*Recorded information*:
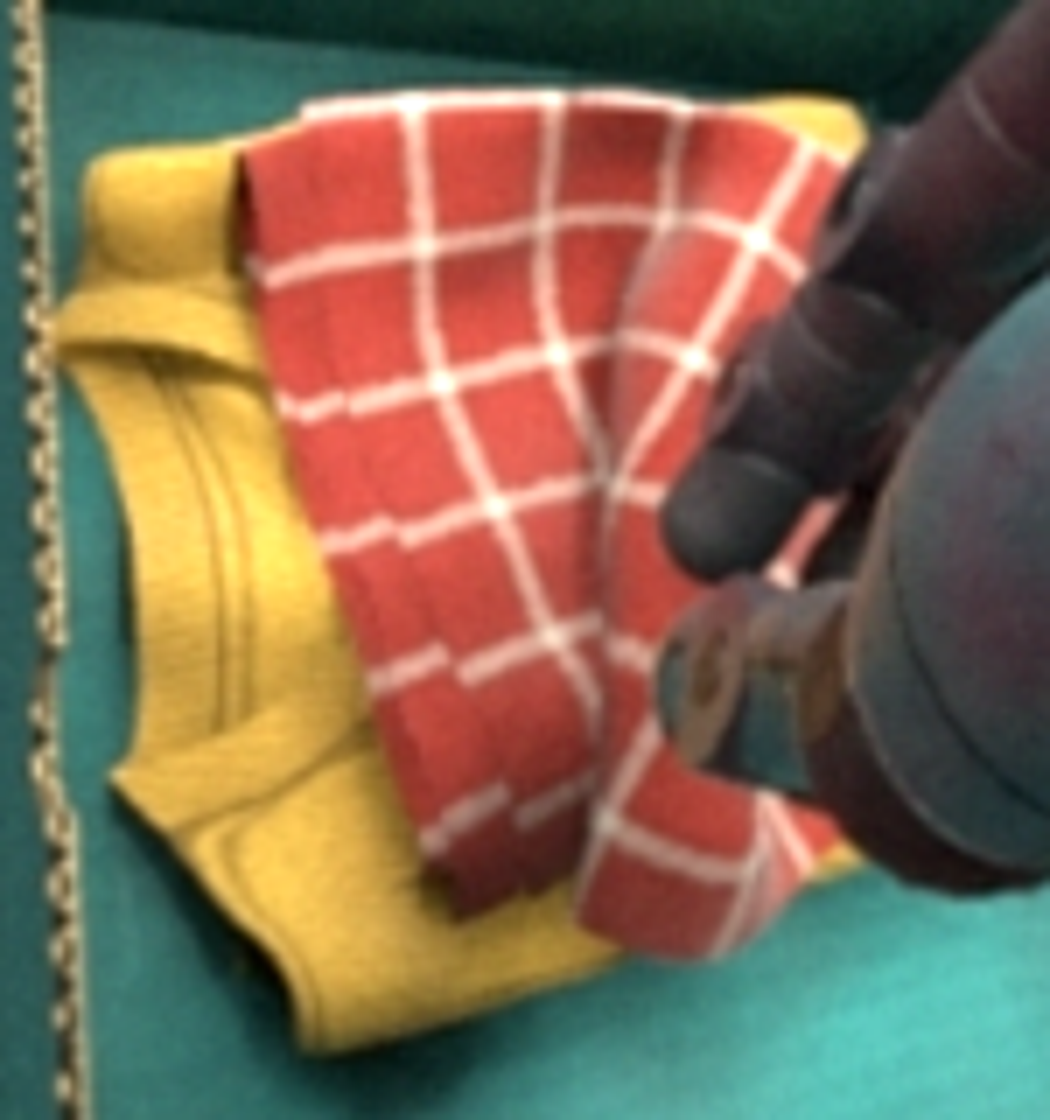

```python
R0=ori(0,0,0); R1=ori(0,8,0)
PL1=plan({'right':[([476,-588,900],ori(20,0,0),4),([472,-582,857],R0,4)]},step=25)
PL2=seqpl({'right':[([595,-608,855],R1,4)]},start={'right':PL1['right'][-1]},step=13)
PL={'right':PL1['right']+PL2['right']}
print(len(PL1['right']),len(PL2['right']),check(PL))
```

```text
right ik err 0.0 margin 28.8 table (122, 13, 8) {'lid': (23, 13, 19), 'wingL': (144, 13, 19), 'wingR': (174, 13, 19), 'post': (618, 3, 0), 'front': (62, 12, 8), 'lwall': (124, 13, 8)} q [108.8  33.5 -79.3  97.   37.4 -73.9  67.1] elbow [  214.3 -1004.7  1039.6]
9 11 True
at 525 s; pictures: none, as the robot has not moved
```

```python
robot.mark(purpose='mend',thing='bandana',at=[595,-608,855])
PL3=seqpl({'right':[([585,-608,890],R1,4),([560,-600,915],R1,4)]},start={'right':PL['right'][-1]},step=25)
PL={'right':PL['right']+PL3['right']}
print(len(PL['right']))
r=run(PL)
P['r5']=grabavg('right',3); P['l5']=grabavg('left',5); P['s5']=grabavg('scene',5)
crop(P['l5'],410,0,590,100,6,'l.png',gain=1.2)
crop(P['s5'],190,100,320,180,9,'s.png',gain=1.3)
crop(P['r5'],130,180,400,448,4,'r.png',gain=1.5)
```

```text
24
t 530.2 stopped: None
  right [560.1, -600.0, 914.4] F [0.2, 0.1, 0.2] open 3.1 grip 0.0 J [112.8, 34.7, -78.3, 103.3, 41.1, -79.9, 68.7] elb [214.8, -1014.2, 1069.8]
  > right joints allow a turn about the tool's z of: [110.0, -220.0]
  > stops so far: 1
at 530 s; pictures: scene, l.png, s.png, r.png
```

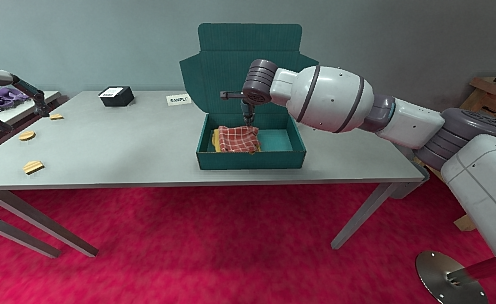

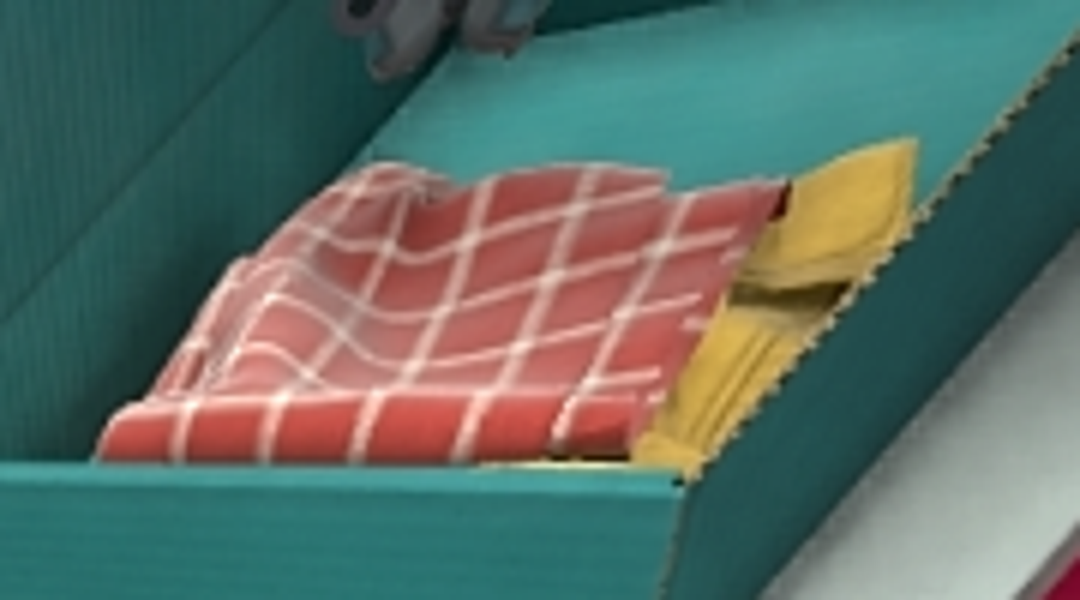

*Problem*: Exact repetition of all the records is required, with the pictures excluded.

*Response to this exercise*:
```python
R0=ori(0,0,0); R1=ori(0,8,0)
PL1=plan({'right':[([476,-588,900],ori(20,0,0),4),([472,-582,857],R0,4)]},step=25)
PL2=seqpl({'right':[([595,-608,855],R1,4)]},start={'right':PL1['right'][-1]},step=13)
PL={'right':PL1['right']+PL2['right']}
print(len(PL1['right']),len(PL2['right']),check(PL))
```

```text
right ik err 0.0 margin 28.8 table (122, 13, 8) {'lid': (23, 13, 19), 'wingL': (144, 13, 19), 'wingR': (174, 13, 19), 'post': (618, 3, 0), 'front': (62, 12, 8), 'lwall': (124, 13, 8)} q [108.8  33.5 -79.3  97.   37.4 -73.9  67.1] elbow [  214.3 -1004.7  1039.6]
9 11 True
at 525 s; pictures: none, as the robot has not moved
```

```python
robot.mark(purpose='mend',thing='bandana',at=[595,-608,855])
PL3=seqpl({'right':[([585,-608,890],R1,4),([560,-600,915],R1,4)]},start={'right':PL['right'][-1]},step=25)
PL={'right':PL['right']+PL3['right']}
print(len(PL['right']))
r=run(PL)
P['r5']=grabavg('right',3); P['l5']=grabavg('left',5); P['s5']=grabavg('scene',5)
crop(P['l5'],410,0,590,100,6,'l.png',gain=1.2)
crop(P['s5'],190,100,320,180,9,'s.png',gain=1.3)
crop(P['r5'],130,180,400,448,4,'r.png',gain=1.5)
```

```text
24
t 530.2 stopped: None
  right [560.1, -600.0, 914.4] F [0.2, 0.1, 0.2] open 3.1 grip 0.0 J [112.8, 34.7, -78.3, 103.3, 41.1, -79.9, 68.7] elb [214.8, -1014.2, 1069.8]
  > right joints allow a turn about the tool's z of: [110.0, -220.0]
  > stops so far: 1
at 530 s; pictures: scene, l.png, s.png, r.png
```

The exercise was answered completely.